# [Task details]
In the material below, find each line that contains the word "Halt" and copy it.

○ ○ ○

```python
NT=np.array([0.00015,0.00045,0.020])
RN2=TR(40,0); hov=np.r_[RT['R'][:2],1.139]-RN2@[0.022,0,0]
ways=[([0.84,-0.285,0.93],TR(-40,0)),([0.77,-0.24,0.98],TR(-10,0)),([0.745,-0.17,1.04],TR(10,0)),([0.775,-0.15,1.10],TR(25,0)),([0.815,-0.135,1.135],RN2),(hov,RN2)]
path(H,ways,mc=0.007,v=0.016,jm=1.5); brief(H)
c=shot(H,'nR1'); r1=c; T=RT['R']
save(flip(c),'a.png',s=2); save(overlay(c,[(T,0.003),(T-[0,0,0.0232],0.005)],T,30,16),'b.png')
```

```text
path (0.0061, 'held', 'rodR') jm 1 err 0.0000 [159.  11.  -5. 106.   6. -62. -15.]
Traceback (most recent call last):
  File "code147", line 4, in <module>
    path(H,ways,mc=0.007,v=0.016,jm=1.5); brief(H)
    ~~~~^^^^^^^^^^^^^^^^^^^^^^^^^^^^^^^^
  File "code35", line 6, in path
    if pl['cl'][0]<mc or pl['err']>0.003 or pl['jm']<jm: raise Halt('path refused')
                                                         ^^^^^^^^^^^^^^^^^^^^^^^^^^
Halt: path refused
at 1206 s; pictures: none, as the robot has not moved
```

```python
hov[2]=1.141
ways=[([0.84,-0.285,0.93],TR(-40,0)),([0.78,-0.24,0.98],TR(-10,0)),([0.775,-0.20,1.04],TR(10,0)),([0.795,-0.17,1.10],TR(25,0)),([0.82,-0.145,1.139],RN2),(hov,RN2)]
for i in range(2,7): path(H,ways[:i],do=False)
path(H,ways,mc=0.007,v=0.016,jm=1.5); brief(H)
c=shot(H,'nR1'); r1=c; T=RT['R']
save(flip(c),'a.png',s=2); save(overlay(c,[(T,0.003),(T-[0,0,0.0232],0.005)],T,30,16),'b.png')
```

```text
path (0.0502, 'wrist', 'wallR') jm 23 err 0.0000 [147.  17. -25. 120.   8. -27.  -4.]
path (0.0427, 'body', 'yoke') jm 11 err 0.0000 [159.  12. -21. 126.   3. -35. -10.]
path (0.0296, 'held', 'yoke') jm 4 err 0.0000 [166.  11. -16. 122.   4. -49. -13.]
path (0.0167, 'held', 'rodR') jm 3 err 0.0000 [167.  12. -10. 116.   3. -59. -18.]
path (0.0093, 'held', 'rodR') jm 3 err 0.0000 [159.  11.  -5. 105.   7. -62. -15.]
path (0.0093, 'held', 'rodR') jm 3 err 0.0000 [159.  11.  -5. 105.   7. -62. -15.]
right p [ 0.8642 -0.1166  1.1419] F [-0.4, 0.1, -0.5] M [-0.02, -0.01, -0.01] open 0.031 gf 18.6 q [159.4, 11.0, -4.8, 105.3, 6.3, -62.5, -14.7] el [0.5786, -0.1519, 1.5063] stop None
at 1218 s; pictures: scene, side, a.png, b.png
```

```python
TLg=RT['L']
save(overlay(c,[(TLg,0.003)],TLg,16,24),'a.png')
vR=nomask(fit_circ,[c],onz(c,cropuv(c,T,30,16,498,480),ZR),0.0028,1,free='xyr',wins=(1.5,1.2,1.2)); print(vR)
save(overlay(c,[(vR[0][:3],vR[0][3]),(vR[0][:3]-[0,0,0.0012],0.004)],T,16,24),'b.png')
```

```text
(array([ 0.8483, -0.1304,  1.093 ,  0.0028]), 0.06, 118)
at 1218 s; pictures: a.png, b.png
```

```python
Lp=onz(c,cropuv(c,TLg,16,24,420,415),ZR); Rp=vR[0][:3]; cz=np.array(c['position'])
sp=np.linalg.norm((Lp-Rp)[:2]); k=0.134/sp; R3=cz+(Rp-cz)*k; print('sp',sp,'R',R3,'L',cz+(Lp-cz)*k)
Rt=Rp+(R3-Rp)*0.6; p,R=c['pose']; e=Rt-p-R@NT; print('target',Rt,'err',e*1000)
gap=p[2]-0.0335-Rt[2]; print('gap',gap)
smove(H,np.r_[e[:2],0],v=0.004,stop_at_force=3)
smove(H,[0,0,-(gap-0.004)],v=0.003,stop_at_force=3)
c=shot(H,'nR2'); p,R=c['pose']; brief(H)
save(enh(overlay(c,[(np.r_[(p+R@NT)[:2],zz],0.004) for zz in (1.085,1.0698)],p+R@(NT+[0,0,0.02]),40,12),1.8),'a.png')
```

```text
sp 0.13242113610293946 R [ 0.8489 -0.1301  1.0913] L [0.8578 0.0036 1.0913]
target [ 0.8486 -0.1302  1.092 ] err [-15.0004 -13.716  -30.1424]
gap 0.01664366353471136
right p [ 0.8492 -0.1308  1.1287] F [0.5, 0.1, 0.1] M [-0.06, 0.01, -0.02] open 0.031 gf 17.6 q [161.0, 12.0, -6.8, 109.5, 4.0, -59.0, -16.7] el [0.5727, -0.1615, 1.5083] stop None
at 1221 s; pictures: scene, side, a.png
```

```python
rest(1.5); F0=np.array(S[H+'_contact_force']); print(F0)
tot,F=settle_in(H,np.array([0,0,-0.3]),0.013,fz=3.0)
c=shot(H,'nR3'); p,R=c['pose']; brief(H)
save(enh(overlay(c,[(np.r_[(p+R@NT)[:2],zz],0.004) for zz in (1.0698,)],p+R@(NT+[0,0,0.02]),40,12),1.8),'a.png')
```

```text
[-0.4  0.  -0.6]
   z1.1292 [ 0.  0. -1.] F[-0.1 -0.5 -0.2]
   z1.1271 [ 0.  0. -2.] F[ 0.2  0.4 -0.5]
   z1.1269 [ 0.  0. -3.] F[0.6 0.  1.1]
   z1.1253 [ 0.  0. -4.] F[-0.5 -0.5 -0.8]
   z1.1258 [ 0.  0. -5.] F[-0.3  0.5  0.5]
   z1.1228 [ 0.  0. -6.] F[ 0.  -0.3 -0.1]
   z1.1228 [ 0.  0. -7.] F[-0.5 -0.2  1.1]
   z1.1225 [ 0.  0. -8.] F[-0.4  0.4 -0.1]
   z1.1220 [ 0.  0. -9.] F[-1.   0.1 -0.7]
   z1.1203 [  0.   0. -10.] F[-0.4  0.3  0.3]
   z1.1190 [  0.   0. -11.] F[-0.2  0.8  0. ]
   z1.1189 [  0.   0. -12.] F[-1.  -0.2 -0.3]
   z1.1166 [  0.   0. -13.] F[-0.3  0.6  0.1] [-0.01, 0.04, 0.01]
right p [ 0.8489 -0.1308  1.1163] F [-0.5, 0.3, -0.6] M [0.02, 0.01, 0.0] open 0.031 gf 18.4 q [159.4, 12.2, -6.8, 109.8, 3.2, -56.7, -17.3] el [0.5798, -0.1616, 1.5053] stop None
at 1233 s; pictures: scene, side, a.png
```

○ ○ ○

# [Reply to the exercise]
    if pl['cl'][0]<mc or pl['err']>0.003 or pl['jm']<jm: raise Halt('path refused')
Halt: path refused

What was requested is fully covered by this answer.